Les Misérables dazzles with edgier, updated staging 

Dream that dream

When Broadway's Les Misérables turned 25 in 2010, it got a bit of a makeover. Producers Laurence Connor and James Powell updated the orchestration, redesigned the set, and took inspiration from the dark, stormy paintings of Les Misérables' author Victor Hugo. The result, which is currently on a U.S. tour and opened last night at the North Charleston Performing Arts Center, is pretty much unmissable.

Les Miz hardly needs a synopsis, but here's a quick one if you've never seen the play or the recent movie. It takes place in France in the early 1800s and centers on Jean Valjean, who was thrown in prison for stealing a loaf of bread to feed his family. When he is released after 19 years, a chance meeting with an abbot persuades him to turn his life around and become an honest, generous man. Over the next 20 years, he takes in a young, neglected girl named Cosette and raises her as his daughter, all the while evading the pursuit of a fanatically devoted policeman, Javert, who oversaw Valjean while he was a prisoner.

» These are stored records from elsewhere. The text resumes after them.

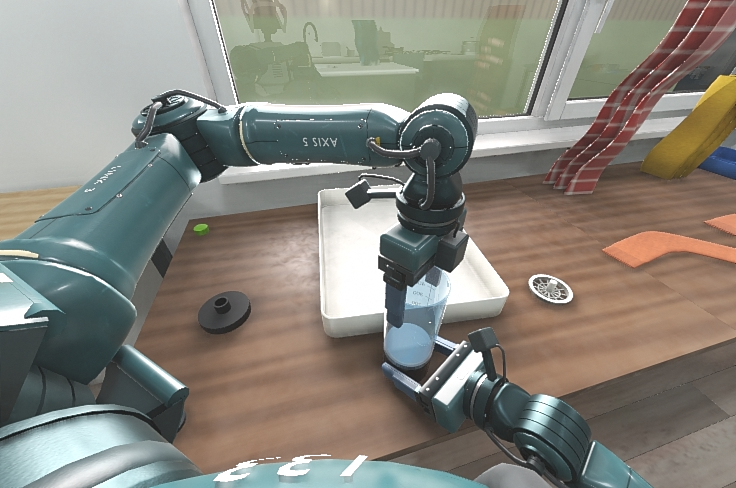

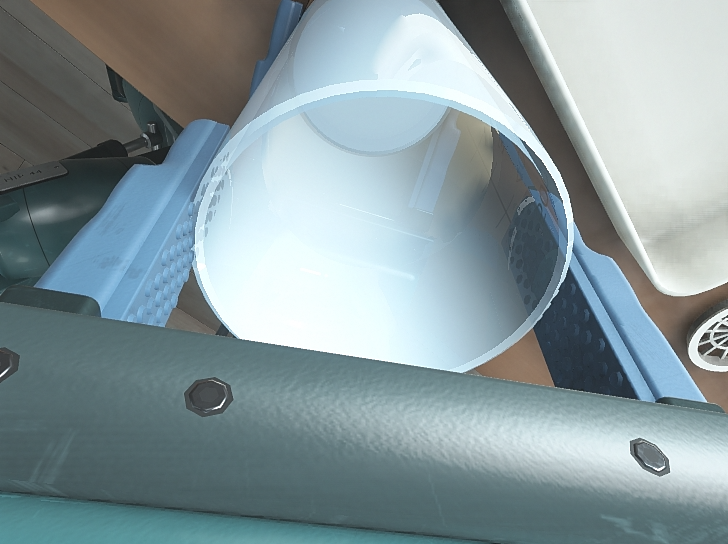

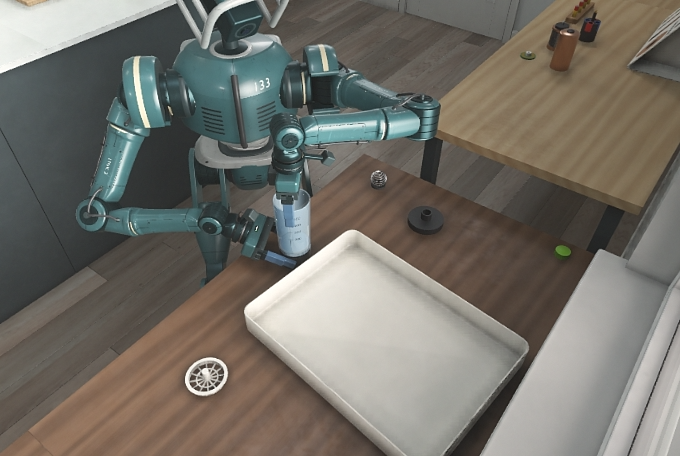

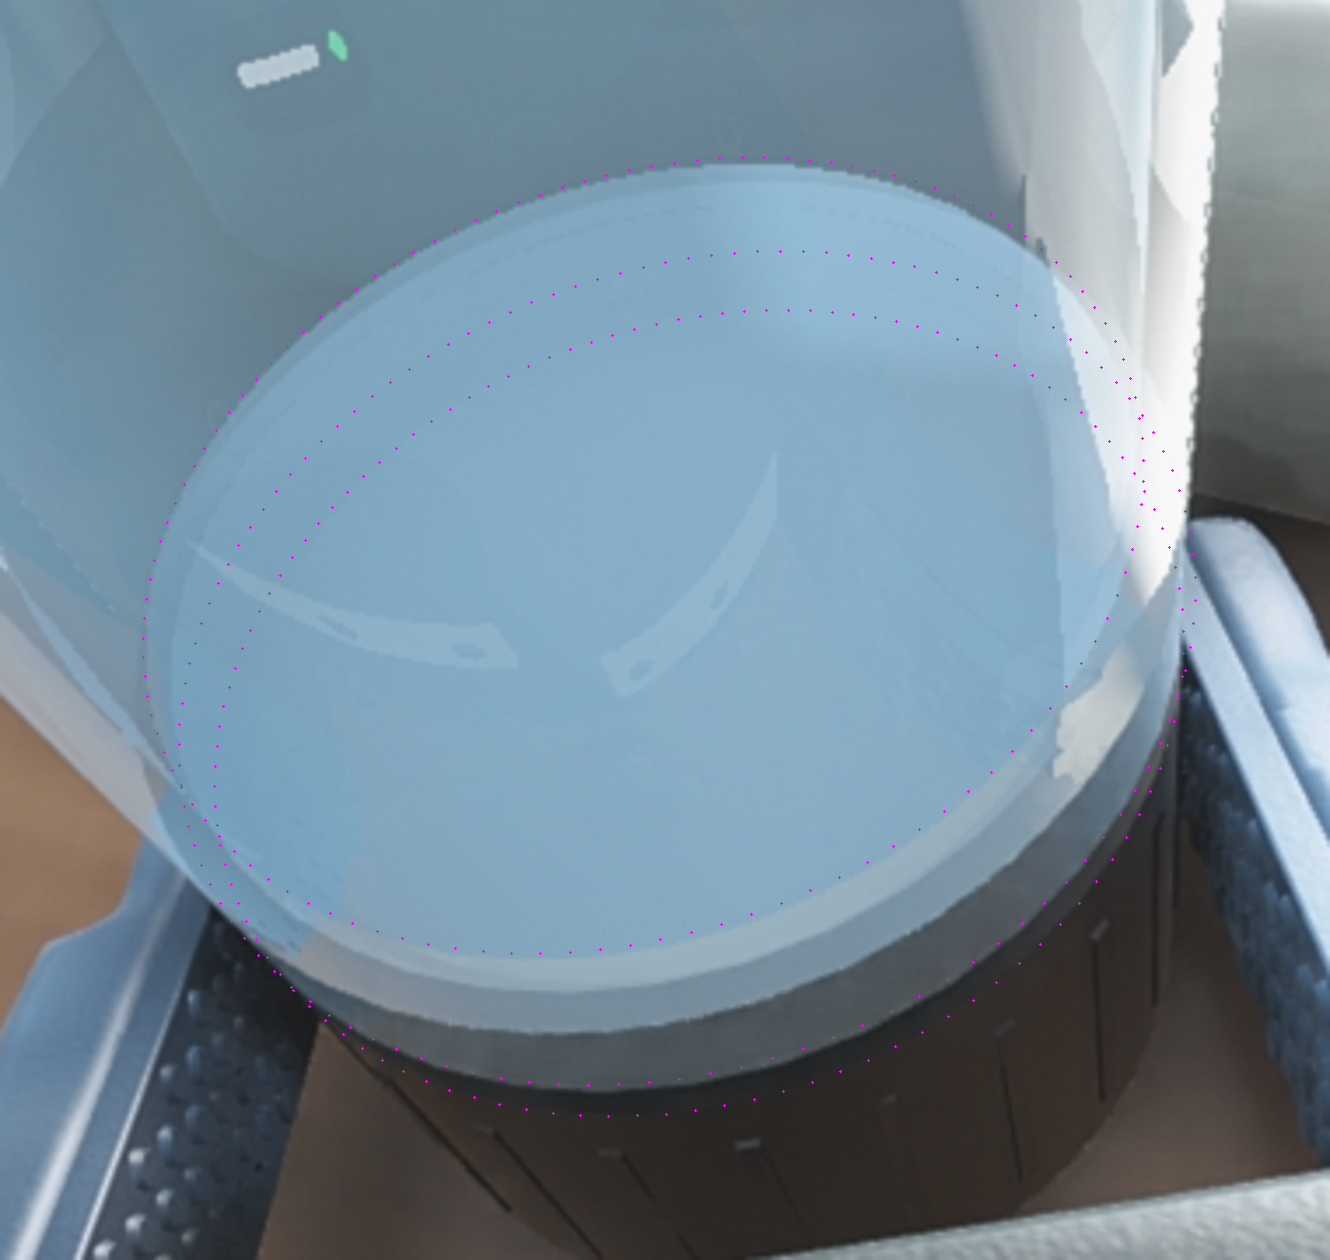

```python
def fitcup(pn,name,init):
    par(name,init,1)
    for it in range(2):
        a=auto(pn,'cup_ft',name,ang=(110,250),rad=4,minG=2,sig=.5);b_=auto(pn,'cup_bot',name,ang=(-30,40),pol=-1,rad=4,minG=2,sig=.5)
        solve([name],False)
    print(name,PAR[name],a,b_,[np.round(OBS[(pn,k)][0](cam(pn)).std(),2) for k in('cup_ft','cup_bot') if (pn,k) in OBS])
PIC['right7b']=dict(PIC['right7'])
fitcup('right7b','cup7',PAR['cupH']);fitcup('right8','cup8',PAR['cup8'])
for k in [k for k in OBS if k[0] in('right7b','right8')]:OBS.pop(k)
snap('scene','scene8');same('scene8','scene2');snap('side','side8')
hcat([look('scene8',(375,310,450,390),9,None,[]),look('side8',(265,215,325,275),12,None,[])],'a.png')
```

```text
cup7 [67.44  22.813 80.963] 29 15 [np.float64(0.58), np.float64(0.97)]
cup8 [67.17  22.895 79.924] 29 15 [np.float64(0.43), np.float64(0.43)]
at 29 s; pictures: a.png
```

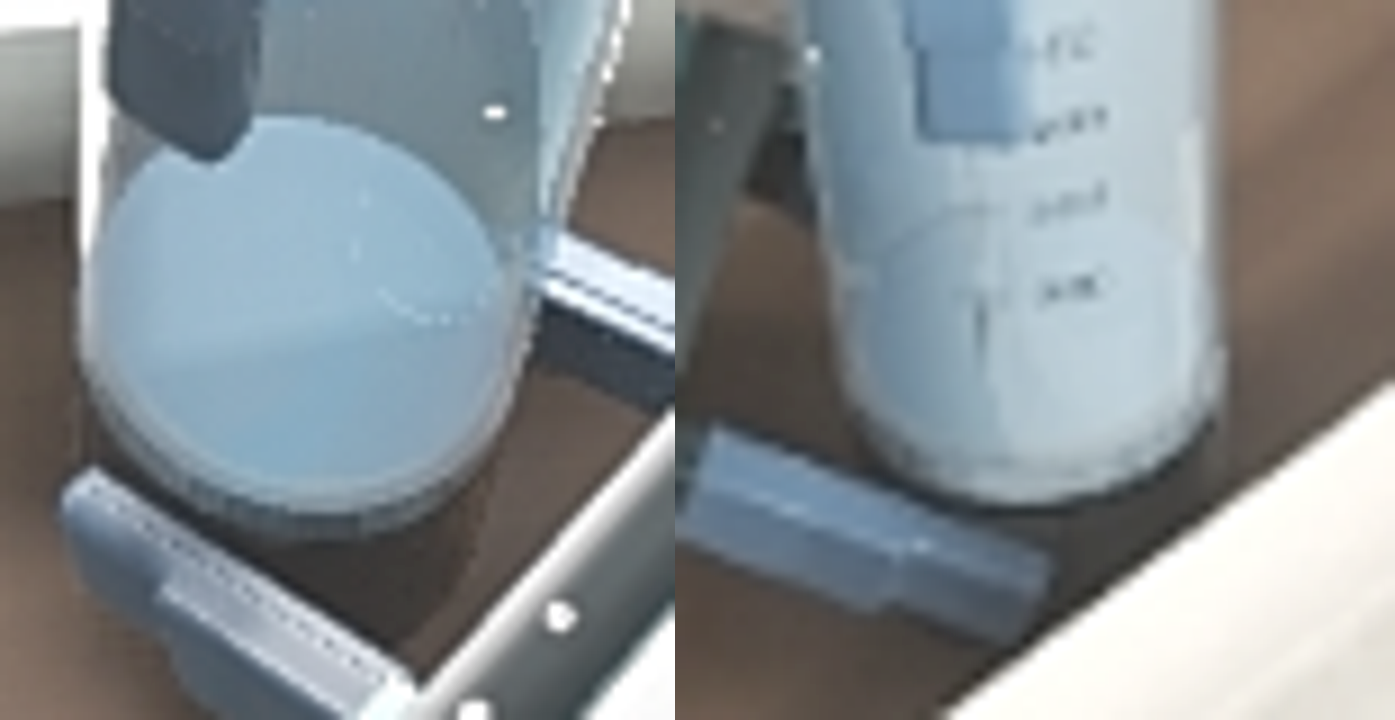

It is truly an epic morality tale, one that pits the generous, kind-hearted convict against the cruel and merciless arm of the law. It depicts the plight of the poor and downtrodden, and the vital beauty of idealism. It's the kind of play that has the audience crying for, oh, maybe half or two-thirds of the show. 

Last night was no exception. The fast-paced prologue, which quickly runs through Valjean's life as a prisoner and his decision to make something of his life, was made even more dramatic with a sharp ending, which flashes the name of the play across a backdrop of one of Hugo's paintings. The paintings, though quite colorful, add a certain unsettling darkness to the show, and make for gorgeous accents when used with the rickety tenements that make up most of the set.

The Paris barricade remains one of the most striking elements of Les Miz. Its haphazard jumble of furniture, wagons, and debris is both picturesque and sadly indicative of the disorganization of the young revolutionaries, who one by one fall in the fight.

The cast, as expected, is outstanding, belting out songs with a rawness and power that had people clapping after every song. Eponine (Briana Carlson-Goodman), in particular, carried her notes with stirring beauty, especially in her showstopper "On My Own." Cosette(Lauren Wiley), a lilting soprano, hit her high notes with an angelic sweetness that reminded us just how rare it is to hear a true soprano, and how wonderful it is when we do. Valjean (Peter Lockyer) and Javert (Andrew Varela) played their opposing parts to perfection.

When the curtain finally closed, the audience leapt to its feet, tears streaming, and would hardly let the performers leave the stage. When we finally sneaked out, people were still clapping. And that's about as good a review as one can get.